The ride was great.  We went surprisingly high, enough to be among snow, which was weird because it was so warm.  It was probably 70 during the warmest part of the ride.  It was a pretty aggressive ride, far more than any of the times I've been on horseback in the states or South Africa.  There were some pretty steep parts and there were times when I got pretty nervous because I can't control whether or not the horse slips.  But it was so fun, and so, so beautiful.  The pictures do not convey how stunning the Andes are, and the entire panorama.  But I'll attach them nonetheless.  Some highlights of the ride:
 
-For some reason, my body is not made to trot or gallop on a horse.  It causes me great pain.  On the upside, this provided hours of laughter for Alejandro and the girls.
-I packed bananas and oranges for the mountain.  This was stupid.  I had a nice fresh-fruit smoothie in my backpack by the time we took our first break, and had to haphazardly clean it with snow
-We ran into a herd (gaggle? pack?) of wild horses.
-My horse, Limbo, got annoyed with me and purposely parked me in a thorn-bush.
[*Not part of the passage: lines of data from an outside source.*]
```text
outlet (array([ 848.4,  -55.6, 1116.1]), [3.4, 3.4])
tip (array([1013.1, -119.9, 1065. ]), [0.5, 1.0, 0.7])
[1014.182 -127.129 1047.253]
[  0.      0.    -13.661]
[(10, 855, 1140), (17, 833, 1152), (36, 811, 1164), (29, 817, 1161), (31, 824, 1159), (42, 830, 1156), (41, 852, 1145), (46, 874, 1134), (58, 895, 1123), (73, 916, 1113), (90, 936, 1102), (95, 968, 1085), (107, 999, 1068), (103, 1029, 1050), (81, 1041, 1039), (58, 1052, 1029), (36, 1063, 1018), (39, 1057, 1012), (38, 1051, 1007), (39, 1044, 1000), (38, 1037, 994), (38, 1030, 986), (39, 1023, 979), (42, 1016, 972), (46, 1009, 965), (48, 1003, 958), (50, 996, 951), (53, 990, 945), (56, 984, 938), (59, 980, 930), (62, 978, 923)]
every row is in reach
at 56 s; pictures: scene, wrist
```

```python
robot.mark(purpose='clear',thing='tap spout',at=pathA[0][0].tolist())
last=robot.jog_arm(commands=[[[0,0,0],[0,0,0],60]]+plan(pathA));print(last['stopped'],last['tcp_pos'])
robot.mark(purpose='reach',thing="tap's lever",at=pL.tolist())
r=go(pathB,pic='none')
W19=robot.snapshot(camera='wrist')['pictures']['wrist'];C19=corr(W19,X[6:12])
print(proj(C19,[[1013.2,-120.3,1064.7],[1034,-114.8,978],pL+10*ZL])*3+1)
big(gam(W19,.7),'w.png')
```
-I think 6 hours on horseback is maybe too long.  I'm sore in places I didn't know existed.
 
Friday also happened to be Denicia's birthday, so after the amaaazing ride we went out to eat at a Mexican! (spicy food and all!!) restaurant and then were going to go out, but I was so exhausted that I was no match for my cold, and went to bed.  They went out for a little bit but returned pretty early as well.  
 
Saturday morning, we were a ridiculous looking group.  There was Brad, with his incessant coughing, Denicia with her newly-acquired eye infection, and Caitlin with her nauseating migraine.  We just kinda hung out on Sarmiento, the touristy avenue of Mendoza, and snacked and talked and accidentally adopted an extremely cute stray dog that we named Charlie.  He followed us to every café and store we went to until we hopped in a taxi to go to the bus station.  I was sad to leave her!  I ended up feeding her biscuits after a while because... well I don't know.  
 
It felt like too short of a trip for how much time I spent on the bus, but the girls had class Monday so I didn't really have a choice.  The ride back was just as long, and the older woman next to me seemed to enjoy using my hip bone as an armrest.  I'm tired now, but I'm feeling great about the weekend and looking forward to planning my next trip.  (Sorry about the abrupt ending, I'm crashing!)
 
Hope you're all doing well, keep the emails coming.